Поцелуй на берегу (Лестер) - страница 24

— Но зачем она так?

— Ревность. К деньгам и к Сандре. Она думала, что я лишь пришлый аферист, вроде этого Берта Голдфилда. И что я явился в их семью лишь затем, зачем приходили многие, пока Мерисвейл не припрятал все понадежнее.

— Но ведь это не так?.. Папа, ты ведь не за этим пришел?

— Я уже сказал тебе, Николь. И за этим, и не за этим. Но меня оправдывает лишь то, что я любил твою мать. И любил по-настоящему. А потом после Беатрис… Во мне что-то как будто сломалось. Знаешь, так бывает — ты живешь одной мечтой, а, когда у тебя ее отнимают, жизнь превращается в ад… Потом я решил, что мне нужно самому богатеть и работать. Не так уж это и плохо, скажу я тебе. В последние десять лет у меня не осталось надежды разыскать золото полковника, но зато я научился сам стоять на ногах.

— А как же раньше? Откуда у тебя раньше были деньги? На холдинг и прочее?

— От твоей матери, конечно. Ну и немного моих собственных.

— О, папа! — Николь закрыла лицо руками.

Как много грязи! Как, оказывается, все непросто: даже в двадцать девять лет ты узнаешь об этой жизни омерзительные подробности, которые переворачивают все с ног на голову! Папа… Безупречный добрый папа, который в детстве казался ей чуть ли не святым, — такой же охотник за золотом, как и все вокруг!
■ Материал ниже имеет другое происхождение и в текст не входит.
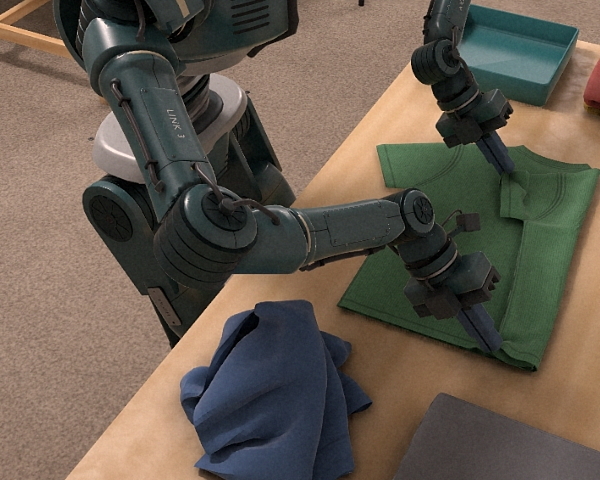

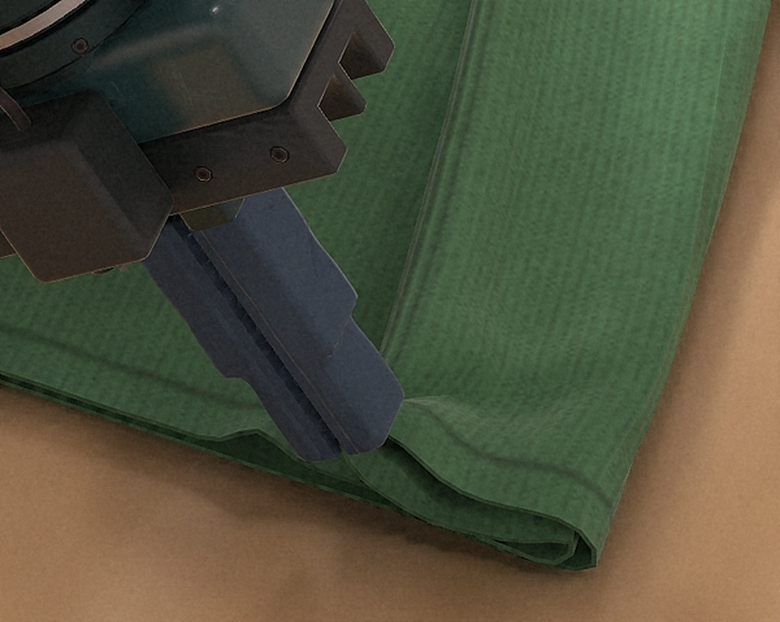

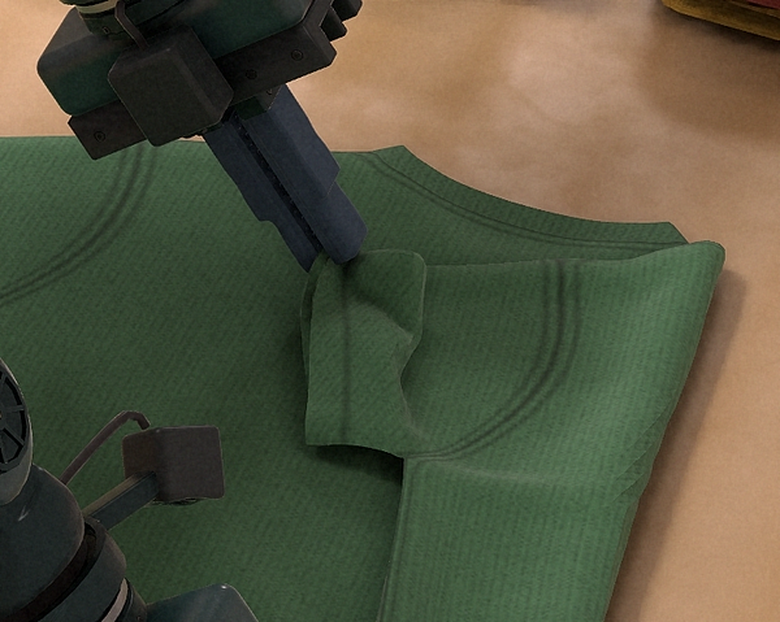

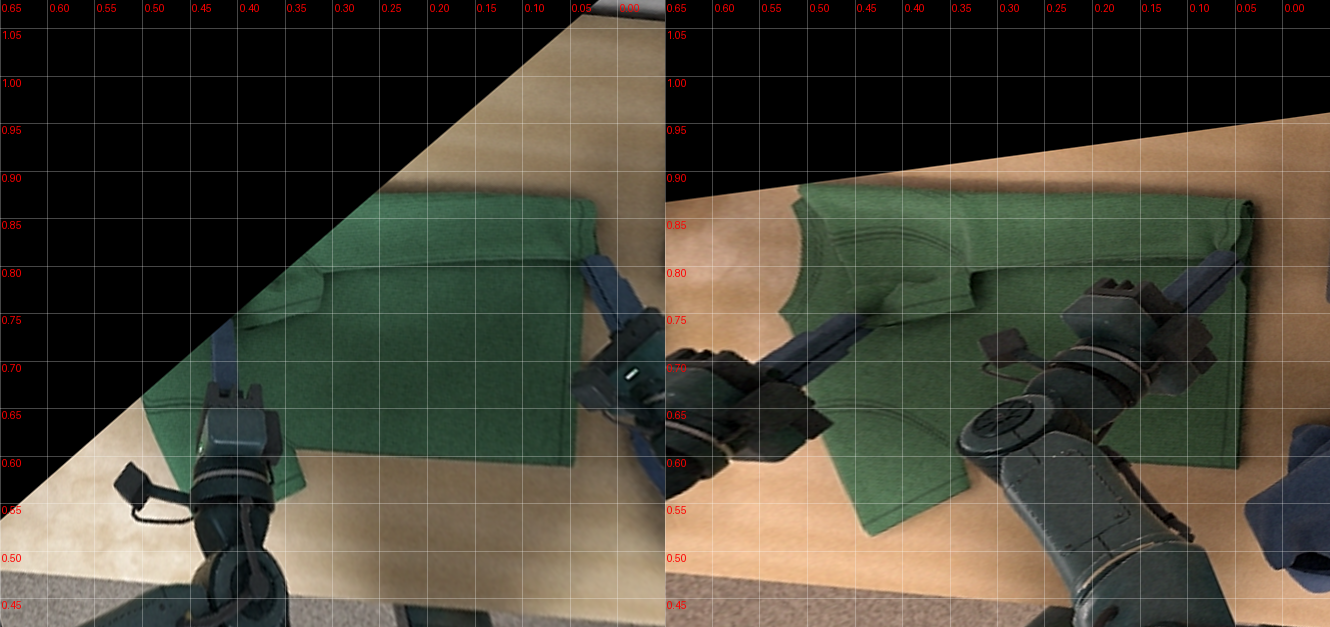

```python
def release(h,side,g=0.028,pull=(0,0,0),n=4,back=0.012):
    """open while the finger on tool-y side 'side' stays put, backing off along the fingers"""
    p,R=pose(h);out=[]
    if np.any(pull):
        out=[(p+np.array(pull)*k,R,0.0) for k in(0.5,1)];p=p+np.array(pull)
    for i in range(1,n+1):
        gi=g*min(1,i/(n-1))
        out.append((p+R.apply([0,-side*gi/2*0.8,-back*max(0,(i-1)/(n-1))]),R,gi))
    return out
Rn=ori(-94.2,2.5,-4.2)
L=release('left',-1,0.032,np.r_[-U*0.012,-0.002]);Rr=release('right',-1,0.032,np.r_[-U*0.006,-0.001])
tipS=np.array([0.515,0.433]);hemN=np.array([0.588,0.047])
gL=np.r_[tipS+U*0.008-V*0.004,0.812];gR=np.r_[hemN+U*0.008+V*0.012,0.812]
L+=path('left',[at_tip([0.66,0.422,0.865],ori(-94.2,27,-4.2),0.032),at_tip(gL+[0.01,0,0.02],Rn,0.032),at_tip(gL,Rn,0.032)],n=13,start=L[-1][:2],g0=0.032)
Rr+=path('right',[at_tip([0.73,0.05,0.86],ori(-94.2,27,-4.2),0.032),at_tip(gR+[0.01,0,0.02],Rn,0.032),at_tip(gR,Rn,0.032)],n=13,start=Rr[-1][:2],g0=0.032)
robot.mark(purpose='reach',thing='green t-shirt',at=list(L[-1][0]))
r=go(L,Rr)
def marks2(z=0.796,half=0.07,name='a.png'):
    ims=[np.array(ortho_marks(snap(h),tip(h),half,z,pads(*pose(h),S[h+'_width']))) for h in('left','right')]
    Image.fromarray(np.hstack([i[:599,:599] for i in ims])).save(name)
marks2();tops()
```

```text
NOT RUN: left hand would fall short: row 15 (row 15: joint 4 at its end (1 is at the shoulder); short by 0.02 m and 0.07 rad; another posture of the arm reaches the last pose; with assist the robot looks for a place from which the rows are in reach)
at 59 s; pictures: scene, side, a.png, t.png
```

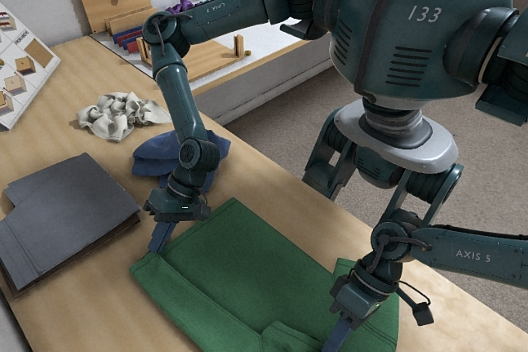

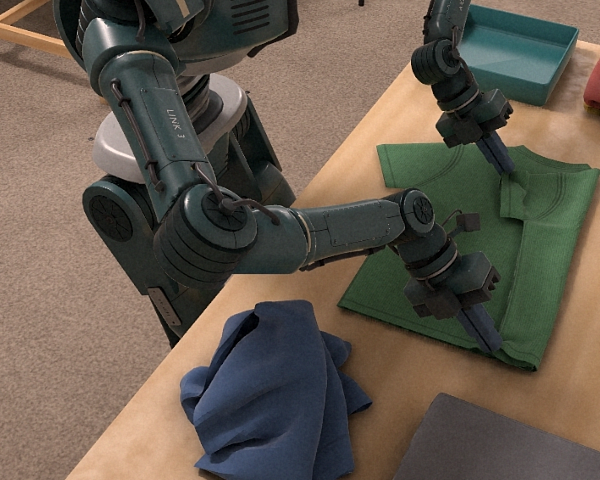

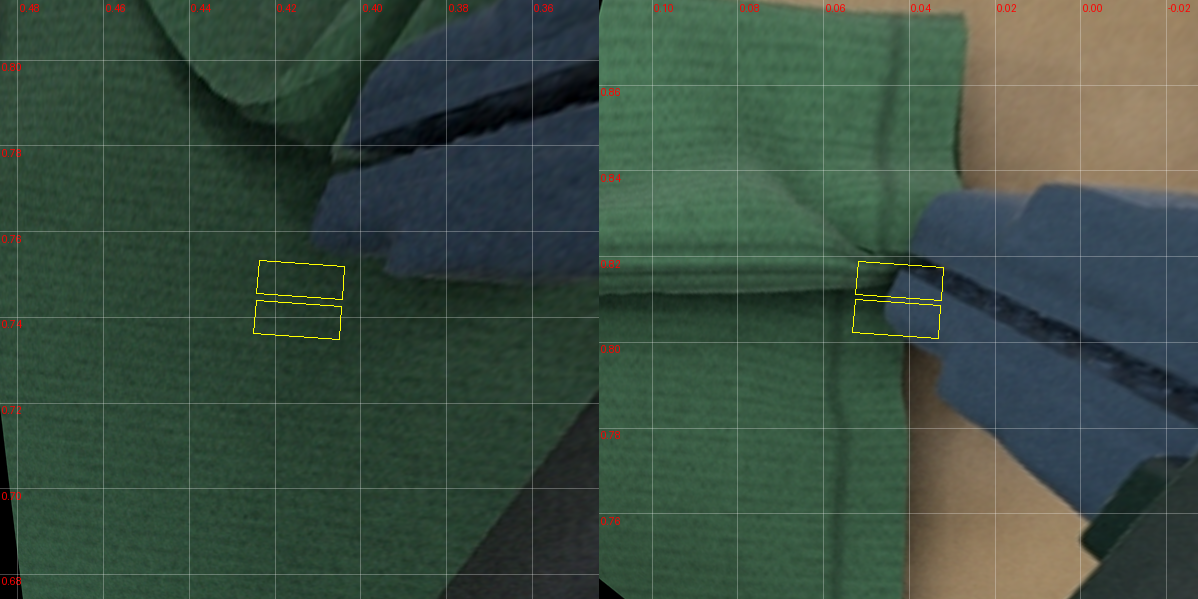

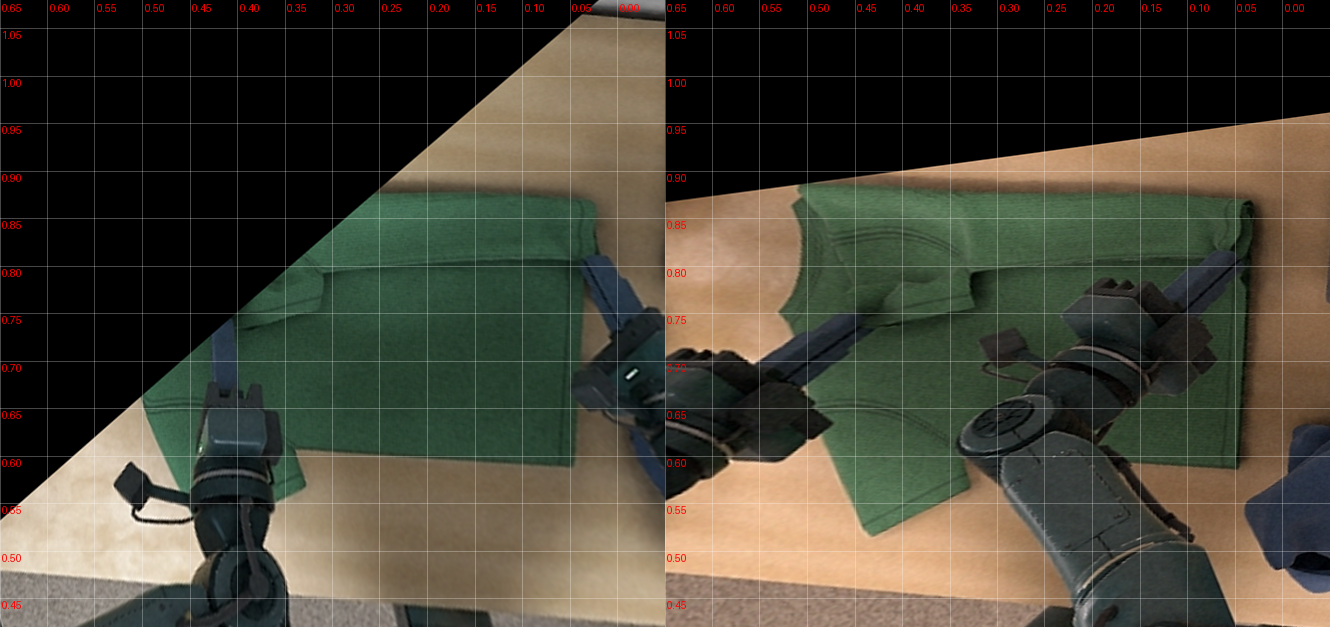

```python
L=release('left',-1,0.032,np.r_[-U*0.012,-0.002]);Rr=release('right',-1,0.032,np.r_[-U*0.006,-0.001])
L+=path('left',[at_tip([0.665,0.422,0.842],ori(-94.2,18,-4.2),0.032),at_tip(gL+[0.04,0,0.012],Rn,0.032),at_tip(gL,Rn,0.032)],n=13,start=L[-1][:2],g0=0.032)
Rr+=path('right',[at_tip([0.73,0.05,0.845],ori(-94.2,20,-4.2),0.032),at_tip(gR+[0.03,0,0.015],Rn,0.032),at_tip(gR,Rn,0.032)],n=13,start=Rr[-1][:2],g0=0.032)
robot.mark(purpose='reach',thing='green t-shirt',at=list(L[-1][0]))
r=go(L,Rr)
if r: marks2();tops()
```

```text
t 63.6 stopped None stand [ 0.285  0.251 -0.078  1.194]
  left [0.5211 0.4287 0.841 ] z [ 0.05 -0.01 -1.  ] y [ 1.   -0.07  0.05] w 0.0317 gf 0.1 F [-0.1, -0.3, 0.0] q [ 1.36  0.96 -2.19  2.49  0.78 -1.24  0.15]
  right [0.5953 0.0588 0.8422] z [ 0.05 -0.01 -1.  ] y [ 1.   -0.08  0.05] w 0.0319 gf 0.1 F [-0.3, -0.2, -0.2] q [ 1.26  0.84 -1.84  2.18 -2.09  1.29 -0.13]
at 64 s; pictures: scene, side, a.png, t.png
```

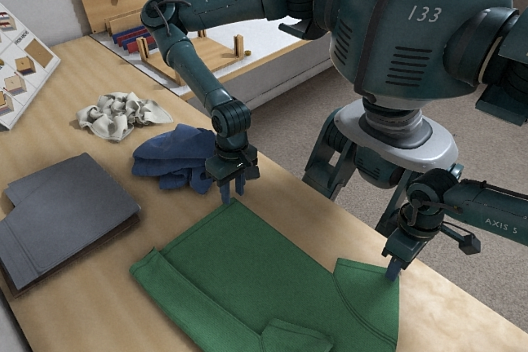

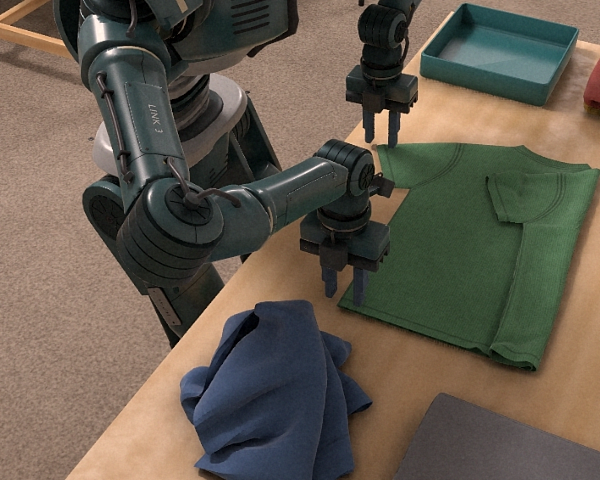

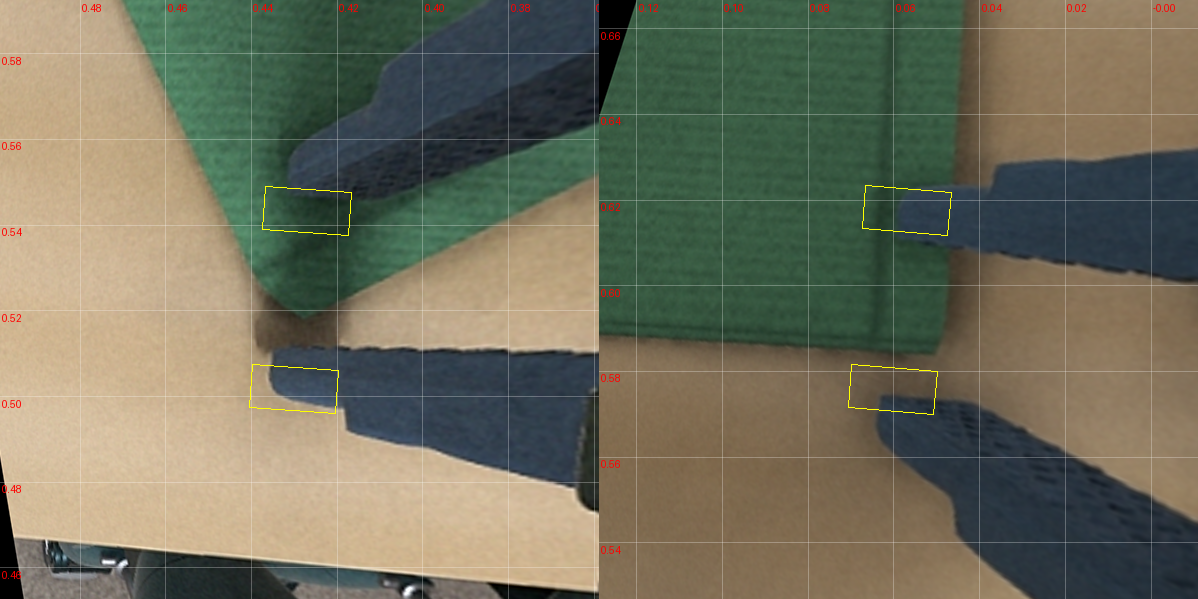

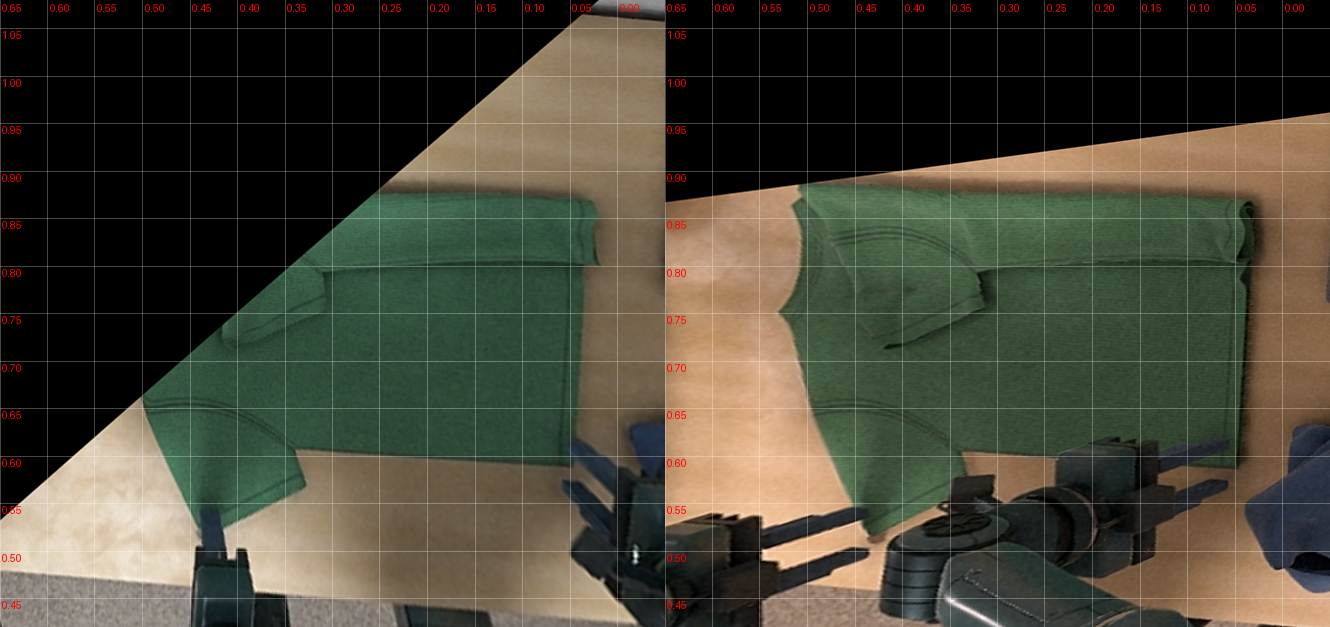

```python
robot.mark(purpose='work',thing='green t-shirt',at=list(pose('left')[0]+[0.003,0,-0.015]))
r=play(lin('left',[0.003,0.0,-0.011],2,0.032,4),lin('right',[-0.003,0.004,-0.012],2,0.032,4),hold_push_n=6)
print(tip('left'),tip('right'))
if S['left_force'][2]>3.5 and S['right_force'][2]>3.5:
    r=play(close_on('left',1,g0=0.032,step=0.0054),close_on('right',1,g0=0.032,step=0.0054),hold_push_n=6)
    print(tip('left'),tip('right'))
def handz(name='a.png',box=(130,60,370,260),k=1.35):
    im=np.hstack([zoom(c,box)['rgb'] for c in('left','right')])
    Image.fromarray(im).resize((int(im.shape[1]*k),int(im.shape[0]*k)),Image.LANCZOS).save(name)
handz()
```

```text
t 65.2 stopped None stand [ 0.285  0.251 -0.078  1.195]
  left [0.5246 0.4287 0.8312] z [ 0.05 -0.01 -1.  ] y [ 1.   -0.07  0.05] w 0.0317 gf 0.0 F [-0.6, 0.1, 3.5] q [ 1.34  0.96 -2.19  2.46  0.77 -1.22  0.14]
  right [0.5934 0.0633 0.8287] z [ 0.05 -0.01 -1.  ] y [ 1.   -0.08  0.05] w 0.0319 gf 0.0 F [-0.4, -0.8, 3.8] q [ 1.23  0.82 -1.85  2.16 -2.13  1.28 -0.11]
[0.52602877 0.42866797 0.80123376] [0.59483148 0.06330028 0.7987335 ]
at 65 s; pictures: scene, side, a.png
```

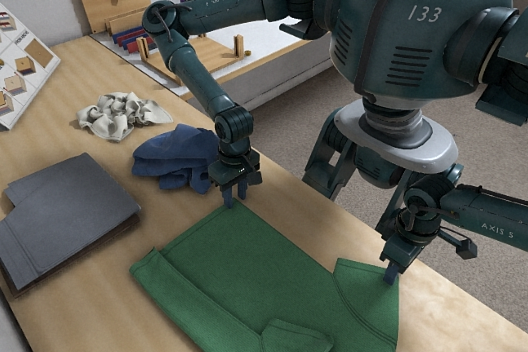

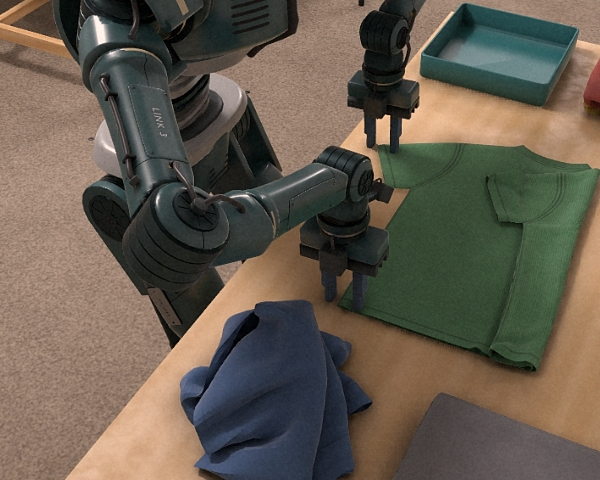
— Не суди строго, Николь. Ты повзрослеешь и поймешь меня. Жизнь… Она, знаешь ли, заставляет иногда играть по своим правилам. И только дураки не подчиняются этому, до конца отстаивают моральные принципы. Дураки и идеалисты.

— В детстве ты учил меня, что так и надо, — медленно произнесла Николь, глядя в одну точку.

— В детстве… Мало ли что было в детстве! Я и сам когда-то верил в это. А потом понял другое. Не надо противостоять судьбе, если она ломает тебя, нужно лишь немного пригнуть голову. А то потом, когда придет хорошее время…

— А если не придет?

— Я же сказал: решать тебе. Простишь ты меня или нет — это твой выбор. Я свой сделал тридцать лет назад. — Отец закрыл глаза. — Эта история поглотила меня и сожрала. Деньги полковника, словно кровавый бестелесный монстр, питаются человеческими душами и судьбами. Вот и моя, кажется, попала в эти тяжелые жернова… Все. Больше я ничего не скажу.

Отец замолчал, тяжело дыша. Последние слова дались ему слишком трудно: он все время останавливался и переводил дыхание. Николь едва понимала, что происходит: до того ее ошеломил рассказ. Воспоминания, разговоры, слышанные когда-то загадочные фразы насчет этого наследства, теперь бессвязными кусками всплывали у нее в голове. Но вместе с ними, ничего не значащими для нее картинами жизни, заполняя и затмевая собою все остальное, росло чувство обиды: как же отец мог так поступить?